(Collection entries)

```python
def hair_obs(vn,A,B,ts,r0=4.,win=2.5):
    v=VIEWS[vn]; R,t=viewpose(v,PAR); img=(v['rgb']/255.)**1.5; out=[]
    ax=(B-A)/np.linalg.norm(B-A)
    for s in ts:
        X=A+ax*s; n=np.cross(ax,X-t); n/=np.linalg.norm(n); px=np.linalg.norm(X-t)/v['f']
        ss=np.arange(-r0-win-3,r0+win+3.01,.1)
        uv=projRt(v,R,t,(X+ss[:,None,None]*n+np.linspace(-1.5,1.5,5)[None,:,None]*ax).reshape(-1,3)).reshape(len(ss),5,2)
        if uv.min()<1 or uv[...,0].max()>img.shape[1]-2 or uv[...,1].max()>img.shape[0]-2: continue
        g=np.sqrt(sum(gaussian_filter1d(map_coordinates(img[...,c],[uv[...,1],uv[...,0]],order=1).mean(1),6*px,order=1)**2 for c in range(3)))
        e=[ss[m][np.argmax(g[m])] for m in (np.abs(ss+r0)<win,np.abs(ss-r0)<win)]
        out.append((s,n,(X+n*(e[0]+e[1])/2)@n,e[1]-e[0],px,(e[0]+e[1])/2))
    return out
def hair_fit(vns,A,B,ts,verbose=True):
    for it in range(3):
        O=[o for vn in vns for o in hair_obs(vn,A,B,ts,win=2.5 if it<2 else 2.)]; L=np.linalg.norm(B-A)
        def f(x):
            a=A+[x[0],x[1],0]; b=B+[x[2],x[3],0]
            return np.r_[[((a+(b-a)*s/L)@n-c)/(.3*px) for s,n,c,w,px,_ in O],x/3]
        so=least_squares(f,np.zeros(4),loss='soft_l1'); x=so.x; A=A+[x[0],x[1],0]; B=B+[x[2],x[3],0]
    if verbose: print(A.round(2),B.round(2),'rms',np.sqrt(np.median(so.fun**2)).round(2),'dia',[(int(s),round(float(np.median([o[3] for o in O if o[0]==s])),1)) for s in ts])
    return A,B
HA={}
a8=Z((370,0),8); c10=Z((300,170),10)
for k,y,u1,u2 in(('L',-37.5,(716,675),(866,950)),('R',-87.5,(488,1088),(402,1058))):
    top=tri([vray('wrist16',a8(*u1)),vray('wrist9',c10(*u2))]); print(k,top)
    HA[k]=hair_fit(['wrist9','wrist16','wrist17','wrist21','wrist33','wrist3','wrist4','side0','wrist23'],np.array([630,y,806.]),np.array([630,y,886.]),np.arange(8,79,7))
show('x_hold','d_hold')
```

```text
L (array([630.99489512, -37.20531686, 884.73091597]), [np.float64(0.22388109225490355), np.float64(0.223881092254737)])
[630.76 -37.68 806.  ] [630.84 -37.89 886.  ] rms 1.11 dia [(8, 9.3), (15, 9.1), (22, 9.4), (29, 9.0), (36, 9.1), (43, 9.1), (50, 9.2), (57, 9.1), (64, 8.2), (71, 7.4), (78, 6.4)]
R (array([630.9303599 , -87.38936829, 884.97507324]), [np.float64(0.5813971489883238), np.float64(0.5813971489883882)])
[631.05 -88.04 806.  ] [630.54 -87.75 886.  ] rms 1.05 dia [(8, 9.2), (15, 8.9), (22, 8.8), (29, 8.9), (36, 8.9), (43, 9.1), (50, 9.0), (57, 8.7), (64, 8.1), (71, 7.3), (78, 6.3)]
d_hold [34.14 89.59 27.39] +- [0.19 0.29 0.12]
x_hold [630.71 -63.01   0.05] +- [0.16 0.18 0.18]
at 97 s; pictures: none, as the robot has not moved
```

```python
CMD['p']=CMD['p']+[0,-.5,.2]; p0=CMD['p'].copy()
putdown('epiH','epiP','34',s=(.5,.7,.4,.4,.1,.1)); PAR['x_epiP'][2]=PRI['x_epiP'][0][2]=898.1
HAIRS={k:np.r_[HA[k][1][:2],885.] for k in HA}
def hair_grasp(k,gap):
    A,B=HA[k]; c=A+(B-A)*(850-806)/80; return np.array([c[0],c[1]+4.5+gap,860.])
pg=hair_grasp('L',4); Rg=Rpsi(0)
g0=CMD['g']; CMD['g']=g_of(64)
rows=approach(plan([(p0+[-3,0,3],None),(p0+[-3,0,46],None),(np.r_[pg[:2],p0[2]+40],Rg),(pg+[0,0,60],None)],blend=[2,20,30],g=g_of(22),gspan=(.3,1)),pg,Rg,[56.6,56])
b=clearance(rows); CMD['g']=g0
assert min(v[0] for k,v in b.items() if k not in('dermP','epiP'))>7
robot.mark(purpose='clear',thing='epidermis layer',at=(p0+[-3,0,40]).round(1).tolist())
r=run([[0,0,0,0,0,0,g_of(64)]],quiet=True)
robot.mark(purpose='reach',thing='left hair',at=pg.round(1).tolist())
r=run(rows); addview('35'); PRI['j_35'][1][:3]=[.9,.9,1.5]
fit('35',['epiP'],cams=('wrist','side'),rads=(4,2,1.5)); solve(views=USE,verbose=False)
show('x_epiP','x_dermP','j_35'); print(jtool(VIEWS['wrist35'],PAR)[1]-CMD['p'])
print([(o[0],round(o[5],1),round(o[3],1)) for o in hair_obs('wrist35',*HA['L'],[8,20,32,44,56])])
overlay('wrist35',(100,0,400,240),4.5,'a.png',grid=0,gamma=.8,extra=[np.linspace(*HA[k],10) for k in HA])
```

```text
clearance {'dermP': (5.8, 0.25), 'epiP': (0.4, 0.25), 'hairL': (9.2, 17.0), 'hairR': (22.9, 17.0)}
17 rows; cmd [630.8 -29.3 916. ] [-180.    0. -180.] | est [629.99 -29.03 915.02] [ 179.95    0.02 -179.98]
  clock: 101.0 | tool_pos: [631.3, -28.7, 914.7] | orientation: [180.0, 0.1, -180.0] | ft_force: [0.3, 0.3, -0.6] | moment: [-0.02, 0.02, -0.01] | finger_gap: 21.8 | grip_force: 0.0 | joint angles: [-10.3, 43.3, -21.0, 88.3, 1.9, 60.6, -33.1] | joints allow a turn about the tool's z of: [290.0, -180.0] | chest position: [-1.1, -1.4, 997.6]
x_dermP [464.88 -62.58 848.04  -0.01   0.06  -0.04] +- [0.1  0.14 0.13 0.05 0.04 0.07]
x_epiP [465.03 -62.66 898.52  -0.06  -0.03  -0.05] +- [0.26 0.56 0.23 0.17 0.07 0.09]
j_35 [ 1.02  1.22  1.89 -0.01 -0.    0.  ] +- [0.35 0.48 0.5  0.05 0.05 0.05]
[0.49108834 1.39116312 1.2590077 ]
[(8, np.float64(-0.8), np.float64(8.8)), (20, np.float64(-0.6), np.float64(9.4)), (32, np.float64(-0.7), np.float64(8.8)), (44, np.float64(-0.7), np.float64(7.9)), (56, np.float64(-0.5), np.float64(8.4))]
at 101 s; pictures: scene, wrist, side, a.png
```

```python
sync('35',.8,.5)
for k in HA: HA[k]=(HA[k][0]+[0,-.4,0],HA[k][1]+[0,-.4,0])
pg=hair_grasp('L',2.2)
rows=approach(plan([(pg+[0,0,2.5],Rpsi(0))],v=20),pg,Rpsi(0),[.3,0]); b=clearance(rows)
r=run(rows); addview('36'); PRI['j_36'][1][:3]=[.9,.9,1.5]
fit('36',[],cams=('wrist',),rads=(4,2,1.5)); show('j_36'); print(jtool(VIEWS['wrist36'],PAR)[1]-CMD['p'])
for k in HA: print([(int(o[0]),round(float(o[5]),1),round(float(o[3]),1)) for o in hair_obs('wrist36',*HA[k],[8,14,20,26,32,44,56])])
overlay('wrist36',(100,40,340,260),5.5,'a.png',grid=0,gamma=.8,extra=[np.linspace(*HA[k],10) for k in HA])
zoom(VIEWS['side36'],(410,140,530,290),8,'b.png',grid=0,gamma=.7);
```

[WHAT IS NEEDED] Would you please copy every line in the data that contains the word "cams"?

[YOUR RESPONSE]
fit('35',['epiP'],cams=('wrist','side'),rads=(4,2,1.5)); solve(views=USE,verbose=False)
fit('36',[],cams=('wrist',),rads=(4,2,1.5)); show('j_36'); print(jtool(VIEWS['wrist36'],PAR)[1]-CMD['p'])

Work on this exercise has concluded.